As you approach financing your legal education, the Office of Financial Assistance partners with students to understand the process and how to demystify the various funding options available.
The estimated Cost of Attendance (COA), or student budget, is the average cost to attend St. Mary’s Law for one academic year (fall and spring). The COA includes tuition and fees, books and supplies, room and board, transportation, and other personal expenses.
Please note that the COA includes estimated amounts for indirect costs (such as transportation and personal expenses). Your St. Mary’s bill will include only direct costs.
Cost of Attendance
There are many different types of financial assistance available to law students.

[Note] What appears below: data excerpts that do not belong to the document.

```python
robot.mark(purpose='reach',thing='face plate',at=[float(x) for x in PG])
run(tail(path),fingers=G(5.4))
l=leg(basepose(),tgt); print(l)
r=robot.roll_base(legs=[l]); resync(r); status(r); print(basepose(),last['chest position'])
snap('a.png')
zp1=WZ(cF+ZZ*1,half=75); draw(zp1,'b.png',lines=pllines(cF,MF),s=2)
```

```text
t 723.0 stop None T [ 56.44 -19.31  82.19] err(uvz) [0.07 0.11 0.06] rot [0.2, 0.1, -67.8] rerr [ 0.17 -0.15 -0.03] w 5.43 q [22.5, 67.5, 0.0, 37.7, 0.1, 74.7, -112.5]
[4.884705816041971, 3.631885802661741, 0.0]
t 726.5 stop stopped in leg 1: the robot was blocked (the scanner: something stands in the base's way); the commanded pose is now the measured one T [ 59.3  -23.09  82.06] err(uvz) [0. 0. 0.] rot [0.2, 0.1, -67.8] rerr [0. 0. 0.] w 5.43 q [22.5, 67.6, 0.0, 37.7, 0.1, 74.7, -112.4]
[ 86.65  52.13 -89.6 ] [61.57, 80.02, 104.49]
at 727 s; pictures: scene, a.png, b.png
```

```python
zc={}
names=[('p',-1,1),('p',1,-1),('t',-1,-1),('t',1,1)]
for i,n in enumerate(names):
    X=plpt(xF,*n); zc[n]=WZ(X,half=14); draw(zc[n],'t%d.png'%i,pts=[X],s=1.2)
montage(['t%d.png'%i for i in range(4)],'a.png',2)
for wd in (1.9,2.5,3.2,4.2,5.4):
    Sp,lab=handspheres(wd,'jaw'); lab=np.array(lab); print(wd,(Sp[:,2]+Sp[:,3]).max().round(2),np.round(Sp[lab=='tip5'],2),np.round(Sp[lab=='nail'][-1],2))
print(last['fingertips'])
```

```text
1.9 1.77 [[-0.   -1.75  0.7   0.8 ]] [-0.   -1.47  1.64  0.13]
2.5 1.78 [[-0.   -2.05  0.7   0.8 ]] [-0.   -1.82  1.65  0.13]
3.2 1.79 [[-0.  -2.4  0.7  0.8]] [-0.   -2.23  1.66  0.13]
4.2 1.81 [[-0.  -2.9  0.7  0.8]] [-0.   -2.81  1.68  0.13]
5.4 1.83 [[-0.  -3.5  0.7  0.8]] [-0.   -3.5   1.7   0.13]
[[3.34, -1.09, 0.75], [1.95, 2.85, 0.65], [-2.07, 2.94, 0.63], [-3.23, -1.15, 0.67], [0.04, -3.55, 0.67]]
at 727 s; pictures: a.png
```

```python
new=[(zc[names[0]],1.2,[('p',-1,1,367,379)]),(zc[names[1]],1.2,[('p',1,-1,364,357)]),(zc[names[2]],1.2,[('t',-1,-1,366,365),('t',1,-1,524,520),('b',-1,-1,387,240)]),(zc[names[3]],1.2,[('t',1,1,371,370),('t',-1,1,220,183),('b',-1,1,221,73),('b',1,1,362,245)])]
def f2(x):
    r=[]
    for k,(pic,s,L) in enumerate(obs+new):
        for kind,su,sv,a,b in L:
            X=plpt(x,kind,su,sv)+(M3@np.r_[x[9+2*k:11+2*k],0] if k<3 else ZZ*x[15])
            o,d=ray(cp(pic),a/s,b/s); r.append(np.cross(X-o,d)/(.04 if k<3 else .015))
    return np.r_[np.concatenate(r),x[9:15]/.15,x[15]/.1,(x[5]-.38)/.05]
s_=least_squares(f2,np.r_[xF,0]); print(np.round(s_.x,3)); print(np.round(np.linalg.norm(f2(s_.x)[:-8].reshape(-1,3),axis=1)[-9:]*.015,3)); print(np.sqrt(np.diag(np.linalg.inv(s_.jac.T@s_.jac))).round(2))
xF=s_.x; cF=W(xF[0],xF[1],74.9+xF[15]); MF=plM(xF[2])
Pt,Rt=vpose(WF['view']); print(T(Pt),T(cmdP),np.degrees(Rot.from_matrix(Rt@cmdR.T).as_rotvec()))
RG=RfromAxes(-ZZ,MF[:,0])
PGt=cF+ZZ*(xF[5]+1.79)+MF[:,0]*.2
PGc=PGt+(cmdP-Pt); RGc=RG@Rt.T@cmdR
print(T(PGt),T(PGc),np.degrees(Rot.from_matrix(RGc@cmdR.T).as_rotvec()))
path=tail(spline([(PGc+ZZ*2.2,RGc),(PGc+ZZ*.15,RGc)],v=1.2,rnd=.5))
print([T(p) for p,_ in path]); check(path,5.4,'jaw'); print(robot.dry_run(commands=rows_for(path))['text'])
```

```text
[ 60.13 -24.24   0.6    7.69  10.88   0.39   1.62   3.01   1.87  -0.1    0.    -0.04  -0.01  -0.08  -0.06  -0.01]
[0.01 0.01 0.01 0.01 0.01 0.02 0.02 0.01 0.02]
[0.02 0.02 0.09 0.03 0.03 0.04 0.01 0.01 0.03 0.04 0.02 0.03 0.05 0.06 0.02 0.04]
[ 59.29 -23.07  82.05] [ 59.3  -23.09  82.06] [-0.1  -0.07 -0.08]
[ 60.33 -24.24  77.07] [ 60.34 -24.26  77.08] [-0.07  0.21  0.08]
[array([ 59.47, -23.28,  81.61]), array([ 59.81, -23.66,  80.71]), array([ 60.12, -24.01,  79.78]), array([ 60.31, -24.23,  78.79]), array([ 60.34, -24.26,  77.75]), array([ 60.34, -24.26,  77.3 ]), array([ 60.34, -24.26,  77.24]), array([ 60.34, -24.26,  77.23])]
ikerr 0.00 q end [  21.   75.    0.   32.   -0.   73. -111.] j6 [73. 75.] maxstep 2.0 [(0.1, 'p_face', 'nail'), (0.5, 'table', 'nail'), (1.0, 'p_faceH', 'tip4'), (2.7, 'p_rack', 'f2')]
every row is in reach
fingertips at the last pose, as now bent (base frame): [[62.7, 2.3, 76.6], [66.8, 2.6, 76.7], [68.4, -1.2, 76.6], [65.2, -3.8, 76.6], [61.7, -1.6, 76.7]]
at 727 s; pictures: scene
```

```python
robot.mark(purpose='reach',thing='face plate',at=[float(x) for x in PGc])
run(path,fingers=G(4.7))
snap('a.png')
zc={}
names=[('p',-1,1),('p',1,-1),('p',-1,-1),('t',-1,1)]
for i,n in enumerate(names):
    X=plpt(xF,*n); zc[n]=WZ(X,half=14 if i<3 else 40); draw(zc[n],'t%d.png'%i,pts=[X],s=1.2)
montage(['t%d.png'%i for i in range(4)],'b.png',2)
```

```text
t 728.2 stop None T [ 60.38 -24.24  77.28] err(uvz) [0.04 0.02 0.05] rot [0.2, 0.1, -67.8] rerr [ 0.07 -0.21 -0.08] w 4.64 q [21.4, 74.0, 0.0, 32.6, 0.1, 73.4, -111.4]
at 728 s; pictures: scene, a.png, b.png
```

The most common categories of aid are merit-based sources (such as Dean’s scholarships and Endowed Scholarships) and need-based sources (such as federal loan programs).
If you have been awarded scholarship, it is detailed in a scholarship letter shortly after admission to St. Mary’s Law.
In addition to merit award, students may also apply the St. Mary’s Presidential Law and Leadership scholarships.
If you are interested in learning more, visit our JD Scholarship page.
Please note that St. Mary’s University reserves the right to replace your scholarship with other gift aid sources of the same amount. If you are eligible for more than one academic scholarship, only the scholarship of the highest value may be awarded.
St. Mary’s Scholarships
Ready to become a St. Mary’s Law Student? Great! In order to continue to hold your seat, you will need to submit a non-refundable $300 seat deposit and $500 tuition deposit.
If you do not submit the tuition deposit by the deadline, we reserve the right to cancel your place in the entering class. Once your payment is confirmed, an email acknowledgment will be sent to you within 48 hours.
Apr. 15, 2021 – Seat deposit deadline for Fall 2021
June 4, 2021 – Tuition deposit deadline for Fall 2021
In addition to deposits, law students are also required to submit the following forms and before the first day of class:
- Official undergraduate transcript (students must order their transcripts from their respective undergraduate registrar’s office to be sent to St. Mary’s Law directly, c/o Catherine Mery)
- Emergency Contact Form (form sent via email in late spring/early summer from Office of Student Enrollment)
Direct Deposit (not required, but recommended)
Direct Deposit facilitates a quick return of receiving loan assistance or credit from your student account. Therefore, it is highly recommended to set up deposit to receive funds faster than mailed checks sent out by the Office of Financial Assistance.
Sign up for Direct Deposit by completing the following steps:
- Log into Gateway and select the Billing and Payment Center option from the Launchpad menu on the homepage.
- Select Electronic Refunds on the My Profile setup menu.
- Select Set Up Account.
- Enter your bank account information.
Sign up for Direct Deposit
Bookstore Charge Account
You will not be able to buy books for your fall classes until you are registered (completed by the Office of Student Enrollment). Once you know which books you need based on registration, you will want to get your books prior to the start of classes, so that you can prepare for your first day. Most law students get their books from the Barnes & Noble at St. Mary’s University (the university bookstore).
The University establishes a charge account at the bookstore for each law student at the time of registration. That account ($800 for full-time students and $400 for part-time students) is added to each student’s tuition bill. If you would prefer not to use the bookstore charge account and avoid this charge on your tuition bill, you will need to take action.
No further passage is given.